ANEKA RAGAM KLIEN

ANEKA RAGAM KLIEN

ANEKA RAGAM KLIEN

  1. Klien Suka Rela

Klien suka rela datang kepada konselor atas keinginan sendiri untuk memperoleh informasi atau mencari pemecahan masalah. Secara umum dapat dikenali ciri-ciri klien suka rela sebagai berikut :

  1. Hadir atas kehendak sendiri
  2. Segera dapat menyesuaikan diri dengan konselor
  3. Mudah terbuka, seperti segera mengatakan persoalan
  4. Sungguh-sungguh mengikuti proses konseling
  5. Berusaha meengemukakan sesuatu dengan jelas
  6. Sikap bersahabat mengarapkan bantuan
  7. bersedia mengungkap rahasia walaupun menyakitkan

konselor harus dapat mempelajari kliennya dan tidak dibenarkan untuk berbicara terus menerus dan mendominasi topik pembicaraan berakibat klien suka rela kecewa dan drop out.

  1. Klien Terpaksa

Klien yang datang kepada konselor bukan karena keinginannya sendiri tapi atas dorongan orang lain. Klien terpaksa memiliki karakteristik sebagai berikut :

  1. Besifat tertutup
  2. Enggan berbicara
  3. Curiga terhadap konselor
  4. Kurang bersahabat
  5. menolak secara halus bantuan konselor

strategi yang digunakan untuk menghadapi klien terpaksa adalah mencoba menjelaskan dengan bijak apa yang dimaksud dengan proses konseling yang akan dilakukan.

  1. Klien Enggan

Salah satu bentuk klien enggan adalah klien yang banyak berbicara, pada prinsipnya enggan untuk dibantu. Hanya senang berbicara dengan konselor tanpa penyelesaian masalah, atau klien yang diam saja. Upaya yang dilakukan untuk menghadapi klien semacam ini adalah :

  1. Menyadarkan akan kekeliruannya
  2. memberi kesempatan agar dia dibimbing orang lain atau mencari lawan bicara yang lain.
  1. Klien Bermusuhan / Menentang

Klien terpaksa dan bermasalah dapat menjadi klien yang menentang sifat-sifatnya adalah : (1) Tertutup; (2) Menentang; (3) Bermusuhan; (4) Menolak secara terbuka. Klien terpaksa harus diperlakukan ramah, perlakukan sebaik mungkin tapi tegas dan negosiasi.

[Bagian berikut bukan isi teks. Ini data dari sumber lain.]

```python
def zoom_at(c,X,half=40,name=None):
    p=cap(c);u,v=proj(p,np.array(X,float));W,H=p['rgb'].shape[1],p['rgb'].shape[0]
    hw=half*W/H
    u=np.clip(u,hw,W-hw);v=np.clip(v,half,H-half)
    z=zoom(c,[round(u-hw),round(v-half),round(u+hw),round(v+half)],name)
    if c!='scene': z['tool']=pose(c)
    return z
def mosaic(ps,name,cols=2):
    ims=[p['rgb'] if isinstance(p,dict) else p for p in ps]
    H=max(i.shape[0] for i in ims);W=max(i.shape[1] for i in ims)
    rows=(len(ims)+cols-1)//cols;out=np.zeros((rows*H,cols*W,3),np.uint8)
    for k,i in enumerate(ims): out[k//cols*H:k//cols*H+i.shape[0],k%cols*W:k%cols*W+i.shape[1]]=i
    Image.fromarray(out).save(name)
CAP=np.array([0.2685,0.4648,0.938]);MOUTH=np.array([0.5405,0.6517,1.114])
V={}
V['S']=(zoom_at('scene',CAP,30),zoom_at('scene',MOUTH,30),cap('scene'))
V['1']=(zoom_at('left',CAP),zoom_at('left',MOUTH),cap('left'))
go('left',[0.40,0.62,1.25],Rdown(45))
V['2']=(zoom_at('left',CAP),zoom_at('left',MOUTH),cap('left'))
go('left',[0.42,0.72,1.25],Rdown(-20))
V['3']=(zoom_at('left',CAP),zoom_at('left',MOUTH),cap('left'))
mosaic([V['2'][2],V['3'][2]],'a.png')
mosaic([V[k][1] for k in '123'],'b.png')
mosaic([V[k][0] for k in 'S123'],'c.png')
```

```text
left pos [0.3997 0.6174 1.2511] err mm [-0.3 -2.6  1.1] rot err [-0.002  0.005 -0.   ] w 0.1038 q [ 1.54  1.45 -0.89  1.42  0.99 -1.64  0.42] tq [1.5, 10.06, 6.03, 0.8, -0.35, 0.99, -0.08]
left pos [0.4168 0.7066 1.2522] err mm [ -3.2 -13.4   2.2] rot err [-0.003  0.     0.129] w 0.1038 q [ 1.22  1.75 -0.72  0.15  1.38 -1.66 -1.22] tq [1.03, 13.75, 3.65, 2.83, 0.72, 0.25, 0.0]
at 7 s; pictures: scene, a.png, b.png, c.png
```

Cara-cara efektif menghadapi klien semacam ini adalah :

  1. Ramah, bersahabat, dan empati
  2. Toleransi terhadap perilaku klien yang nampak
  3. Tingkatkan kesabaran menanti saat yang tepat untuk berbicara sesuai bahasa tubuh klien
  4. Memahami keinginan klien yaitu tidak sudi dibimbing
  5. Membuat bentuk negosiasi, kontrak waktu dan penjelasan tentang konseling.